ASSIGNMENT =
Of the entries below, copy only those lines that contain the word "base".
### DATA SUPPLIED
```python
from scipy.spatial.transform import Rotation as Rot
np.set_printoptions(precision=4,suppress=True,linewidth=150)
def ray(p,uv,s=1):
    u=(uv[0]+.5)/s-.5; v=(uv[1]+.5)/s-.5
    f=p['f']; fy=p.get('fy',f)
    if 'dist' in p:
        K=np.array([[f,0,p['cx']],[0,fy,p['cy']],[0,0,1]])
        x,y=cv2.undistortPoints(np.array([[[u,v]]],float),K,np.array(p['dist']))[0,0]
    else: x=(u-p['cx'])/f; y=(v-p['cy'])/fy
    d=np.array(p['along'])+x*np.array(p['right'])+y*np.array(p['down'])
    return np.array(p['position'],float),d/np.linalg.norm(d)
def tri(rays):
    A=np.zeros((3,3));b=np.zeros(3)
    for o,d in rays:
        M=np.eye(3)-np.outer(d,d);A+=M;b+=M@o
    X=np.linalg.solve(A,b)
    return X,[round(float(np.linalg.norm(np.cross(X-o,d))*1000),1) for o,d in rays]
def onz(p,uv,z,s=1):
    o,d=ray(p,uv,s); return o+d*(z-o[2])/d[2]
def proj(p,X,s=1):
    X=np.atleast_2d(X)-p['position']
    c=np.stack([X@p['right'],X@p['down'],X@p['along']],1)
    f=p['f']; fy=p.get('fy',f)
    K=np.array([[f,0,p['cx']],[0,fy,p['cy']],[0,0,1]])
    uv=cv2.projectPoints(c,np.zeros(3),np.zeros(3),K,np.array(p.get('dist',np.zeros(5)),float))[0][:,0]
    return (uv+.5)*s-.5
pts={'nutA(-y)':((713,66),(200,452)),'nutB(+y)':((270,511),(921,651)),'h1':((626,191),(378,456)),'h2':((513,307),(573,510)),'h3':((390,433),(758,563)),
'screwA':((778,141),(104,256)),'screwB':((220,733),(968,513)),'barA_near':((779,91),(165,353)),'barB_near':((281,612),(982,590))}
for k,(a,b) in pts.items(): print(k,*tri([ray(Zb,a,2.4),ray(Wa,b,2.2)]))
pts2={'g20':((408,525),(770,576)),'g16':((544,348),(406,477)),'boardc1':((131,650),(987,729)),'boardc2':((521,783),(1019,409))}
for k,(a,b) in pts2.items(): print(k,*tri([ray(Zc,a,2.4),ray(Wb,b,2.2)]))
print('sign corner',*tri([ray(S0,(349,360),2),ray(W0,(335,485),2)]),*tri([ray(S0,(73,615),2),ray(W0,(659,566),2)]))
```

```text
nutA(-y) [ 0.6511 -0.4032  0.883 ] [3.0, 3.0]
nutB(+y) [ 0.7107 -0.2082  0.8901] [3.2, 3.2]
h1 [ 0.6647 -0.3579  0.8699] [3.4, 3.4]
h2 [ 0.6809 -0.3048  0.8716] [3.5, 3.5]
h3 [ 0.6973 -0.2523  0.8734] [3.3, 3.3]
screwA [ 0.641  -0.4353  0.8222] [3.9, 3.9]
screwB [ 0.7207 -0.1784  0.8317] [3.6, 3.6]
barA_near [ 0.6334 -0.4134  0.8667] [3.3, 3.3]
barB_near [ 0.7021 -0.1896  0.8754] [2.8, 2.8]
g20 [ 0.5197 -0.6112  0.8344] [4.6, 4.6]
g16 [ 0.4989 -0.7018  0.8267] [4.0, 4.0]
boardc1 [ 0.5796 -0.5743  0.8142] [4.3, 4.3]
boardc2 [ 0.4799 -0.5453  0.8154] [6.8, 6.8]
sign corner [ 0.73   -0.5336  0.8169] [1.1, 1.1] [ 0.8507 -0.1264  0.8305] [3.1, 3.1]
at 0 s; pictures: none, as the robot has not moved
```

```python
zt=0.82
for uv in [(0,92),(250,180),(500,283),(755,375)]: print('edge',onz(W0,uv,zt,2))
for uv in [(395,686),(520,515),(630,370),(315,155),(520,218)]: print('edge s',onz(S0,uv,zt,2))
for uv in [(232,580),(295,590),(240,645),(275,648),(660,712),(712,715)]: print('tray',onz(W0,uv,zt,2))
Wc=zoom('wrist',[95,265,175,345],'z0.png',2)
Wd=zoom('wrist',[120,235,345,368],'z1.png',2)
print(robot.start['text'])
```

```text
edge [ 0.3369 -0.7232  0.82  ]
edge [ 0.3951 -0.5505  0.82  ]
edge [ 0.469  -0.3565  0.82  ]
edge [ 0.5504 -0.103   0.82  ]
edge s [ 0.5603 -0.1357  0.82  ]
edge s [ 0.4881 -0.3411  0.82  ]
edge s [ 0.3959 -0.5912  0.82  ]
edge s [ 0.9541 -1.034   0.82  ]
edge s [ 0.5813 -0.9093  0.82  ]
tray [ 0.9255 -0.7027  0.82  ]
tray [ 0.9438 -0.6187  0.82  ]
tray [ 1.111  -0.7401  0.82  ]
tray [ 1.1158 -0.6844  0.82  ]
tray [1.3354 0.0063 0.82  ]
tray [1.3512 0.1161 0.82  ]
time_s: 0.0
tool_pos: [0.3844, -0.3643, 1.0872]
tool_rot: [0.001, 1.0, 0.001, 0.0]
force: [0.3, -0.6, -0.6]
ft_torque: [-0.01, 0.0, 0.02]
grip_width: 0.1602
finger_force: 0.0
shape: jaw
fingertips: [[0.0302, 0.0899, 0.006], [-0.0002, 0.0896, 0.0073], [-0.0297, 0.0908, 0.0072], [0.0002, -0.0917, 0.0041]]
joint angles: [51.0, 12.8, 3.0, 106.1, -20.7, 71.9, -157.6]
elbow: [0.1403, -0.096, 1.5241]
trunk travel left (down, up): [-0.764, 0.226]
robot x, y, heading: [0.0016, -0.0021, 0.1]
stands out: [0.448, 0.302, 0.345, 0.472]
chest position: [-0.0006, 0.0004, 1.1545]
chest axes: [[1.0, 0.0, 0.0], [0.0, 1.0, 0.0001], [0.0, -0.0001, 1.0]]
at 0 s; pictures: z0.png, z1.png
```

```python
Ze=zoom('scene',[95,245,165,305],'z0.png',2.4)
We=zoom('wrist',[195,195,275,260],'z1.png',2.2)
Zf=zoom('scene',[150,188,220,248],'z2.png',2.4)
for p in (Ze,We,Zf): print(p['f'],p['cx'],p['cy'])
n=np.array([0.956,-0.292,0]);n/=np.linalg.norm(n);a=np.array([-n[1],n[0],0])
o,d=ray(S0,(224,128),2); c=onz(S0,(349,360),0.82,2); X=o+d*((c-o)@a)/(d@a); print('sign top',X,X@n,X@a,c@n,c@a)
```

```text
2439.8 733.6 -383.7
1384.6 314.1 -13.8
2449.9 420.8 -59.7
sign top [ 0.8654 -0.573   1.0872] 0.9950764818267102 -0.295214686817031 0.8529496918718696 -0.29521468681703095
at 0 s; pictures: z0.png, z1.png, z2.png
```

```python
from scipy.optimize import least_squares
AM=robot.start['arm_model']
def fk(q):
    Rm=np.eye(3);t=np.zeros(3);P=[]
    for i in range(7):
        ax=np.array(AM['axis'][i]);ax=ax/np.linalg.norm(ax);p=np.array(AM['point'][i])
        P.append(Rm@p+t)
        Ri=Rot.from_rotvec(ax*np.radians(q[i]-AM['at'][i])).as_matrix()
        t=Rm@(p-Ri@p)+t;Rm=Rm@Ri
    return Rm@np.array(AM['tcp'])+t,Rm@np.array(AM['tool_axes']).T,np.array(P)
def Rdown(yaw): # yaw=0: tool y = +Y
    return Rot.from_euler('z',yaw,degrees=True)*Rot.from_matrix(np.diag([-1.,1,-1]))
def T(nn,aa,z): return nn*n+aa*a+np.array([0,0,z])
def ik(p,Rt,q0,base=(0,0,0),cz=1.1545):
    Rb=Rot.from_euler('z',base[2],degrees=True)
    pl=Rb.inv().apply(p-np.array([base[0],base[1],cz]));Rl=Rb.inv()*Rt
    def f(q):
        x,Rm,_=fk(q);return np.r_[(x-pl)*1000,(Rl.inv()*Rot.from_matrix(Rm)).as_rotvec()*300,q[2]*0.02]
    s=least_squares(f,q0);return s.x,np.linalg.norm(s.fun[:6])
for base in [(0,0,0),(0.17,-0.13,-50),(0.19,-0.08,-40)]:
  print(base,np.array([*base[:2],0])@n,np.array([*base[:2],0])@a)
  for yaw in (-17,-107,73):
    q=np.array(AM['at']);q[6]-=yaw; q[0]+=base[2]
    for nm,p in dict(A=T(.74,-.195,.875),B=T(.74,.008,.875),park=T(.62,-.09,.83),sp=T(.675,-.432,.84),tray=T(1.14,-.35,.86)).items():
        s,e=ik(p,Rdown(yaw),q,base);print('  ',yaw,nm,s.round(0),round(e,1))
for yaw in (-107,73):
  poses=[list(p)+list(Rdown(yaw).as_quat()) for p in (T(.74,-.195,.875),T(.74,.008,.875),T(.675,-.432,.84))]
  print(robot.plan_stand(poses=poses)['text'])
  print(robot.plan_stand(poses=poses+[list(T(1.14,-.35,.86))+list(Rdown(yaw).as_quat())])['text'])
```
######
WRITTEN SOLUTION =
def ik(p,Rt,q0,base=(0,0,0),cz=1.1545):
    Rb=Rot.from_euler('z',base[2],degrees=True)
    pl=Rb.inv().apply(p-np.array([base[0],base[1],cz]));Rl=Rb.inv()*Rt
for base in [(0,0,0),(0.17,-0.13,-50),(0.19,-0.08,-40)]:
  print(base,np.array([*base[:2],0])@n,np.array([*base[:2],0])@a)
    q=np.array(AM['at']);q[6]-=yaw; q[0]+=base[2]
        s,e=ik(p,Rdown(yaw),q,base);print('  ',yaw,nm,s.round(0),round(e,1))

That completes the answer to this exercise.